The 19th World Conference on Lung Cancer (WCLC) was recently held from September 23 to 26 in Toronto, Ontario, Canada. Important results were presented from several studies that have the potential to impact clinical practice. Over the next few weeks, prIME LINES will highlight some key results, beginning with highly anticipated overall survival (OS) data from the phase III PACIFIC trial that were simultaneously published in The New England Journal of Medicine.
The PACIFIC trial (N = 713) compared chemoradiation followed by the PD-L1 inhibitor durvalumab (10 mg/kg every 2 weeks for up to 12 months) to chemoradiation followed by placebo in patients with unresectable stage III non-small cell lung cancer (NSCLC). Initial results from this study, published in 2017, demonstrated an 11.2-month improvement in progression-free survival (PFS) for durvalumab maintenance after chemoradiation. These results led to approval of durvalumab in this setting.
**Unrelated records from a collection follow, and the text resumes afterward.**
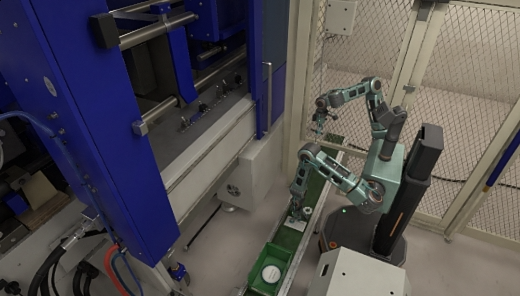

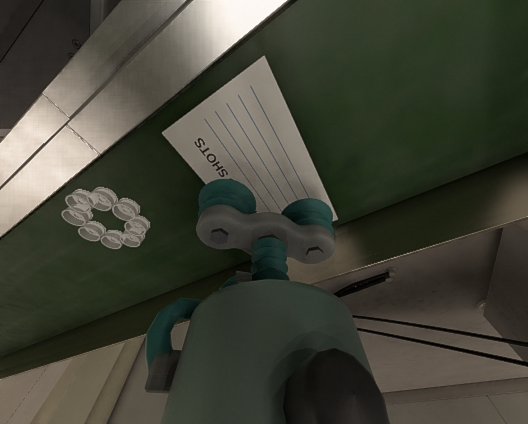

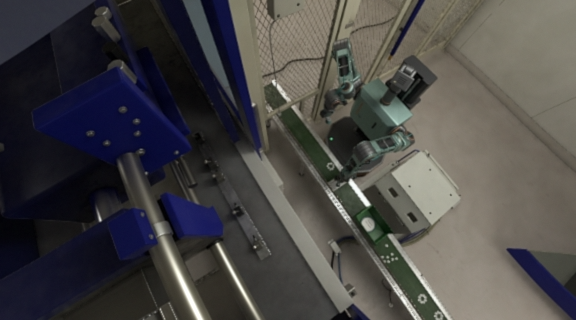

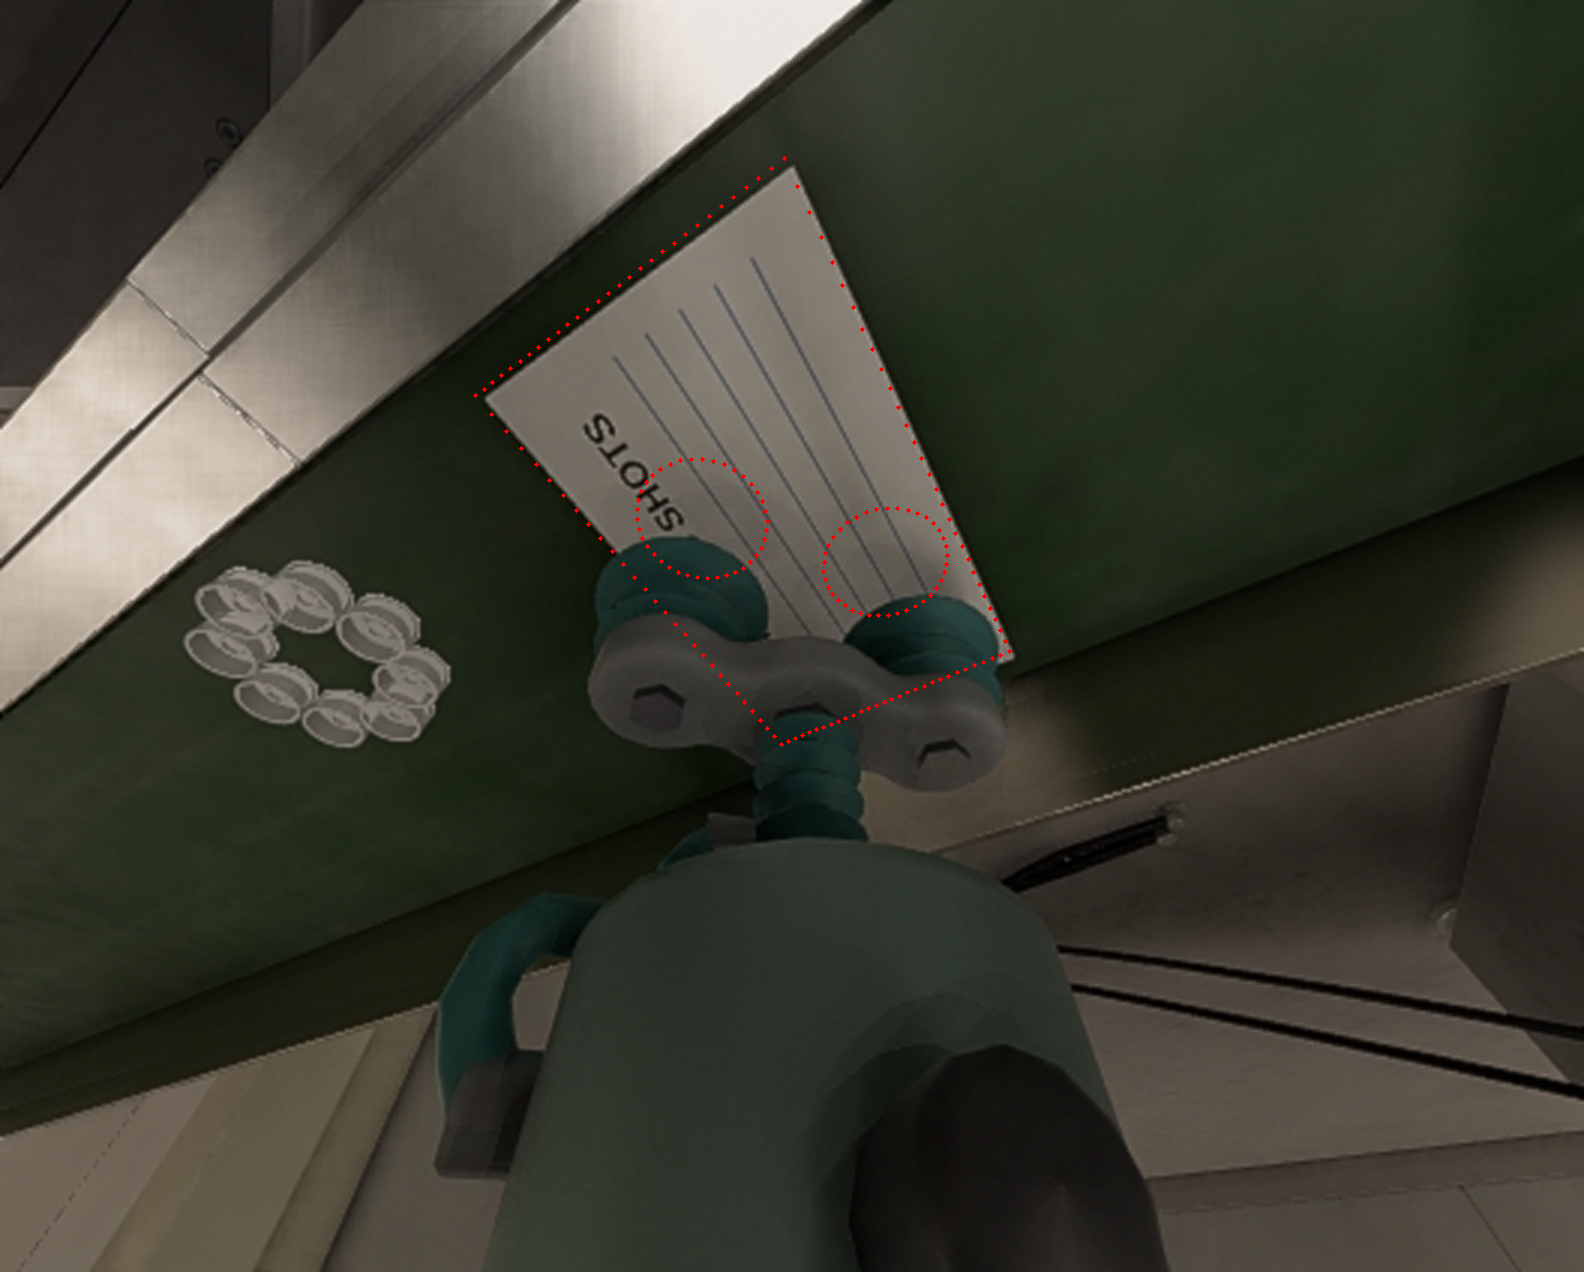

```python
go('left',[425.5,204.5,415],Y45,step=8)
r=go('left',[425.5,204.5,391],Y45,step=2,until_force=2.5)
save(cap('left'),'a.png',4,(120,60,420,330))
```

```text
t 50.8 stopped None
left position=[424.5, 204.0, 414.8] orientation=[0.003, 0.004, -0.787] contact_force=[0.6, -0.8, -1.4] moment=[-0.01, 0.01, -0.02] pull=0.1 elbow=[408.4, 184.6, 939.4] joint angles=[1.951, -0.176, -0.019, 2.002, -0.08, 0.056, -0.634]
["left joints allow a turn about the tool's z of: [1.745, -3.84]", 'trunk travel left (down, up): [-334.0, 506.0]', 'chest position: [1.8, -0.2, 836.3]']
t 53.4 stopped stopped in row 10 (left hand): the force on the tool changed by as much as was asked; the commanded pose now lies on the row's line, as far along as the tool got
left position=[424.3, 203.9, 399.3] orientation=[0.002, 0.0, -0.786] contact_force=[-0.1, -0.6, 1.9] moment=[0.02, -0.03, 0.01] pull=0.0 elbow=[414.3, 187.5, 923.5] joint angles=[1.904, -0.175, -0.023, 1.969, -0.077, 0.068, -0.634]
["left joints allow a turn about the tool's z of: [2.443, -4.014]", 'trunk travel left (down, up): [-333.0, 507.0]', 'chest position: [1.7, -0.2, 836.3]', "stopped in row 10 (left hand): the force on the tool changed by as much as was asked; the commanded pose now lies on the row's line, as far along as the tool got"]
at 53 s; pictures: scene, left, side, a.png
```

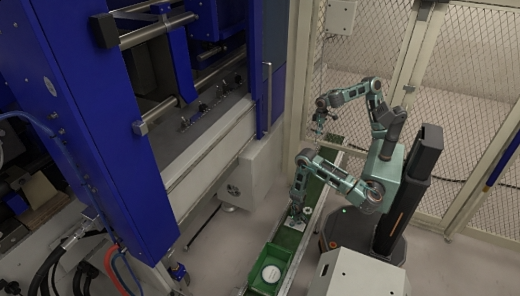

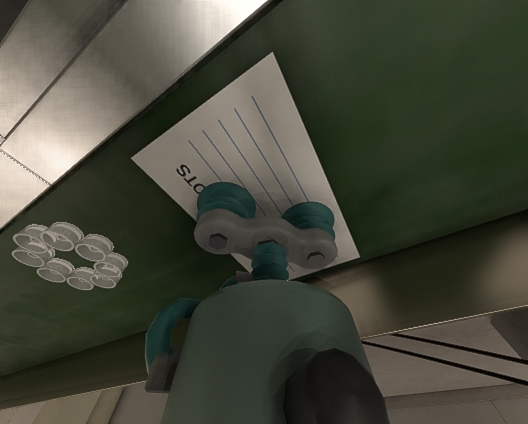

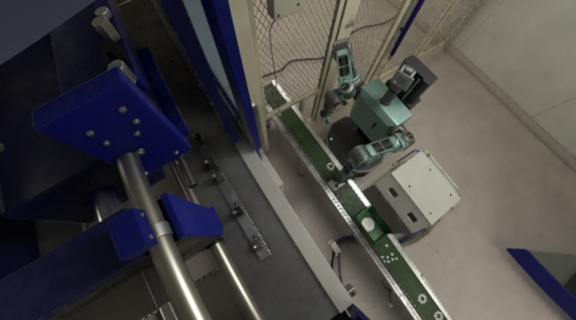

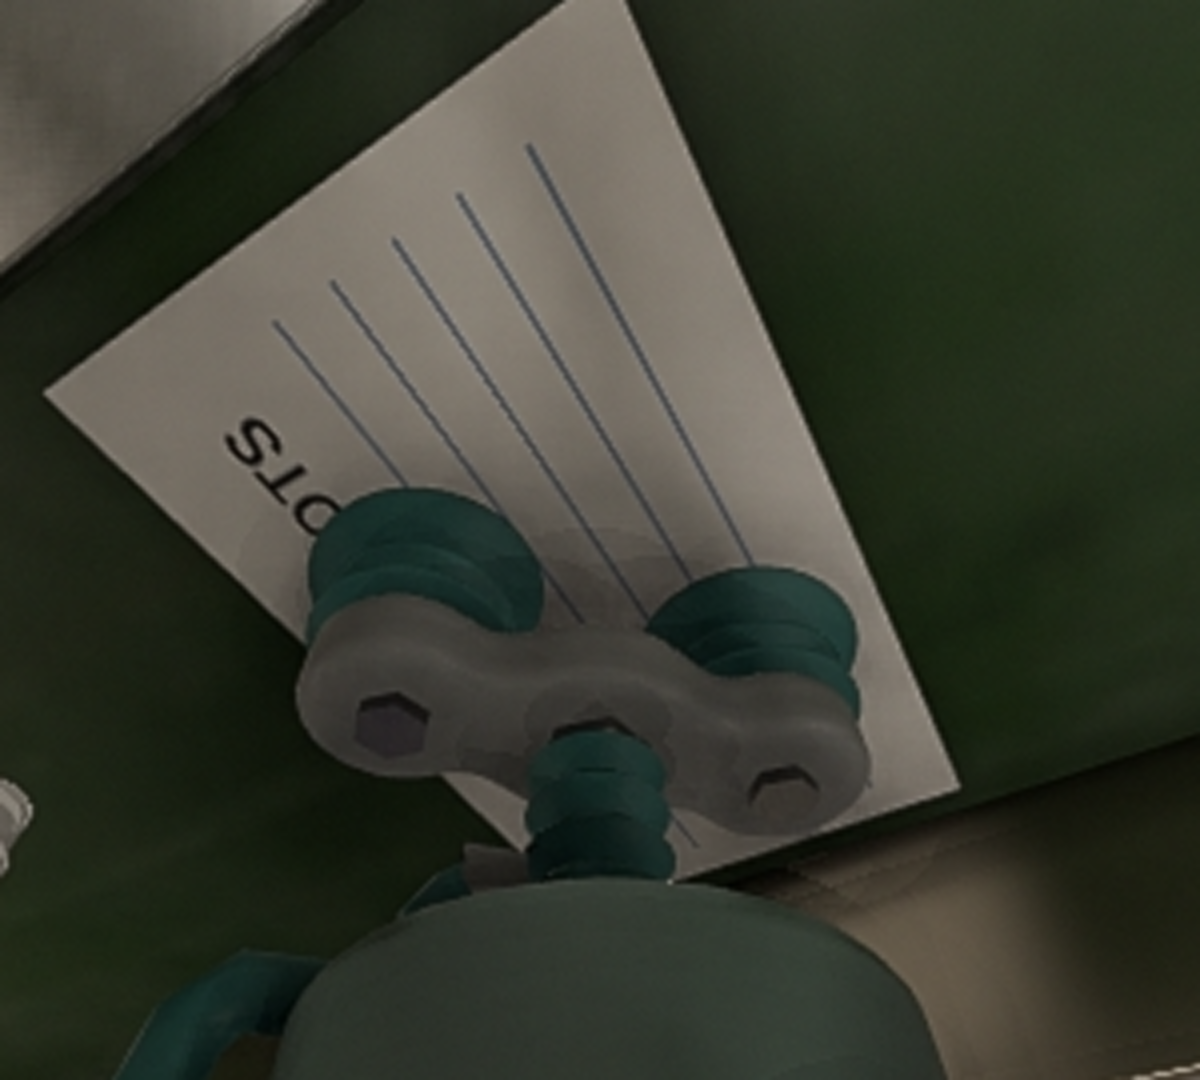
At the WCLC Presidential Symposium, Scott Antonia, MD, PhD (Moffitt Cancer Center, Tampa, Florida), presented updated results of this study from a median 25.2-month follow-up, including first analysis of OS. Compared to placebo, consolidation with durvalumab after chemoradiation resulted in a statistically significant and clinically meaningful improvement in OS (not reached vs 28.7 months; HR 0.68, P = .00251). The 2-year OS rate was 66.3% in patients receiving durvalumab and 55.6% in patients receiving placebo. The PFS benefit of durvalumab remained consistent with prolonged follow-up. The 18-month PFS rate was 49.5% in patients receiving durvalumab, comparted to 26.7% in patients receiving placebo (HR 0.51). Subgroup analysis found a clear PFS and OS benefit for the addition of durvalumab after chemoradiation in all prespecified patient subgroups, with the exception of OS in patients with PD-L1 expression <1%, as observed in a post-hoc analysis requested by regulatory health authority. Of note, PD-L1 testing was not required in this study and PD-L1 status was unknown for 37% of patients. In the updated analysis, improvements in time to death or distant metastasis, incidence of new lesions, and objective response rate were maintained and consistent with the previous report, indicating substantial anticancer activity of durvaluamb and its favorable effect for preventing metastatic spread. The adverse event (AE) profile of durvalumab also remained consistent with previous analysis, and no new safety signals were observed with prolonged follow-up. Grade 3 or 4 AEs of any cause occurred in 30.5% of the patients receiving durvalumab and 26.1% of those receiving placebo. The most frequent AEs leading to discontinuation of durvalumab was pneumonitis (4.8%).
In his discussion of this study, Everett Vokes, MD (University of Chicago, Chicago, Illinois, United States), indicated that maintenance durvalumab following chemoradiation is the standard of care in patients with unresectable stage III NSCLC and should serve as a new control reference. However, he highlighted patients should be tested for PD-L1 expression prior to durvalumab treatment, and alternate strategies considered for those with PD-L1 expression <1%.